Enlightenment aside, other sources of thought and therefore meaning are:

     1.  Deep awareness and love of a place in a sensory way -- the smell, the weather, foliage, sounds, animals.  This is centering for an individual and the basis of the ecology of the community which is in turn based on the economics it supports: farming, mining, making, awareness of horizons.  To go from one place in which one is embedded to another unknown place is deeply dislocating and disabling.  What worked in one place doesn't work in another.  This can be true among levels or sub-communities or generations.

     2. Family in the conventional Western sense or in other ways, a group with shared bonds and commitments.  Their expressed thoughts over the years may be "heard" in one's head in the voice of one's mother or teacher.  Vignettes of moments of realization may replay in the way of PTSD visions, even if they were not traumatic at the time, maybe a source of inspiration.

     3.  I've described a sequence of FELT knowledge that starts before birth with the sensation of rocking in the womb, being embraced with warmth and safety, body function supported through the umbilical cord which sends along the mother's emotions molecularly, and then the stages of learning about other people, how to walk and speak, and so on.  This is the core of identity.

     4.  From the moment of birth a phenomenon appears in the space between infant and caregiver that is discussed by a particular school of thought: Bowlby, Winnicott, Kohut and others.  This definition is from Google, a bit understated.  "The Self, (or subjective sense of self), refers to the person's experience of their own unique subjectivity which may vary in its qualities of cohesion, agency, continuity and vitality.

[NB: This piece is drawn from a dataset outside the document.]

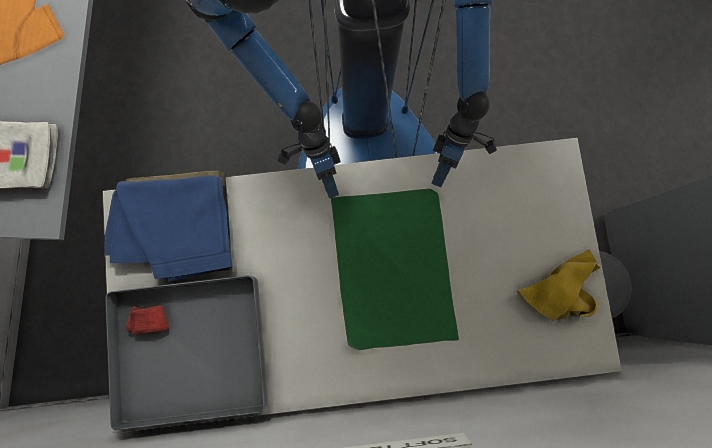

A selfobject experience is one in which the person experiences themselves to become more cohesive and enlivened."  Enlightenment thought has scorned this phenomenon as weakness.  An example in the painful result in the Brit Royal family entirely conscientious but cold until Princess Di taught them to feel.

     5.  Risk, acceptance of the possibility of death, managing stress, detecting the roots of hatred and rage in oneself, or fear and shirking -- all the negatives that Enlightenment tries to eliminate, are accepted in whole body awareness, so that they can be dealt with, often by sharing with someone or the group.  Some call it therapy and some call it friendship.

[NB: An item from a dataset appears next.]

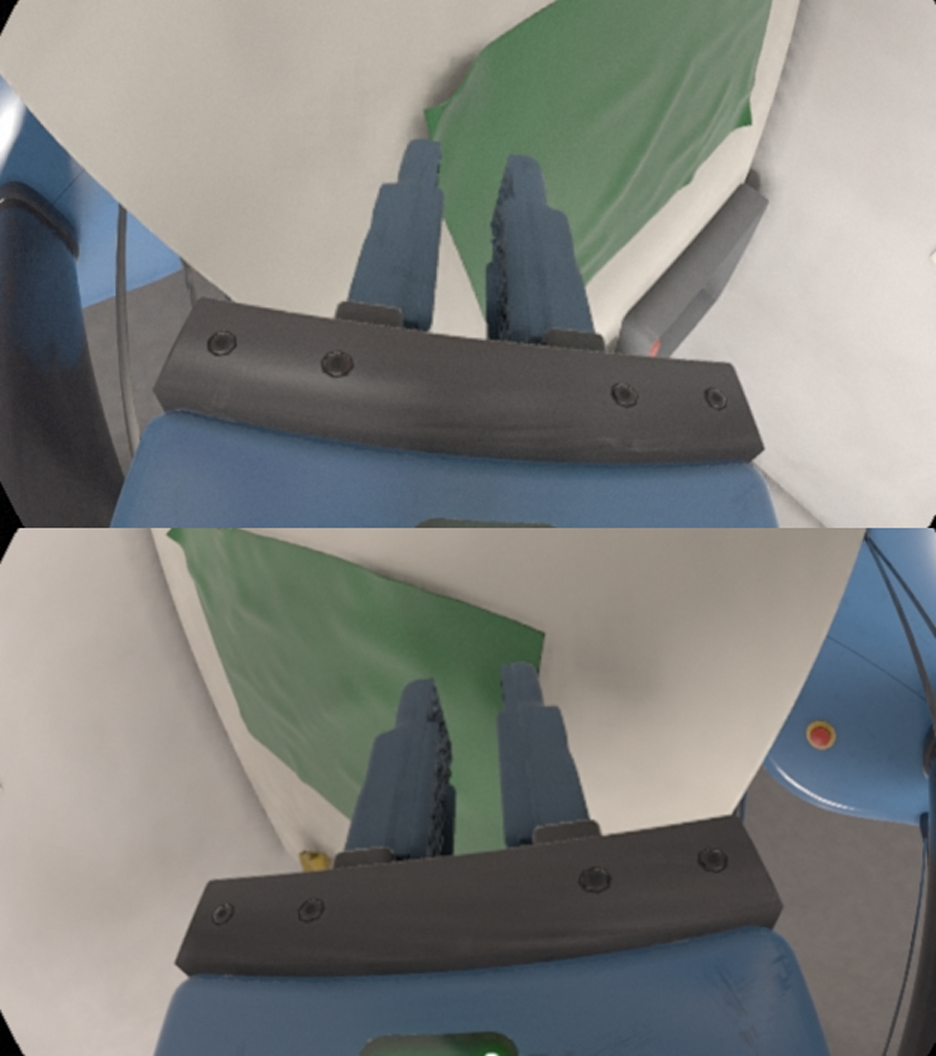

Sullivan has this right: everyone is "religious".  He says, "Everyone has a religion.  It is, in fact, impossible not to have a religion if you are a human being.  It's in our genes and has expressed itself in every culture, in every age, including our own secularized husk of a society. By religion, I mean something quite specific, a practice not a theory, a way of life that gives meaning, a meaning that cannot really be defended without recourse to some transcendent value, undying "Truth" or God or gods."  (He seems unaware that this can be as negative as positive.)

I would add that today's discovery of the woven DNA universality of life means that the Sacred must include the whole cloth, and since this planet is the substrate of all life, we must include it, and since the planet whirls and careens through the cosmos, we must include it.  All of it is interwoven and what defeats death is our participation in it.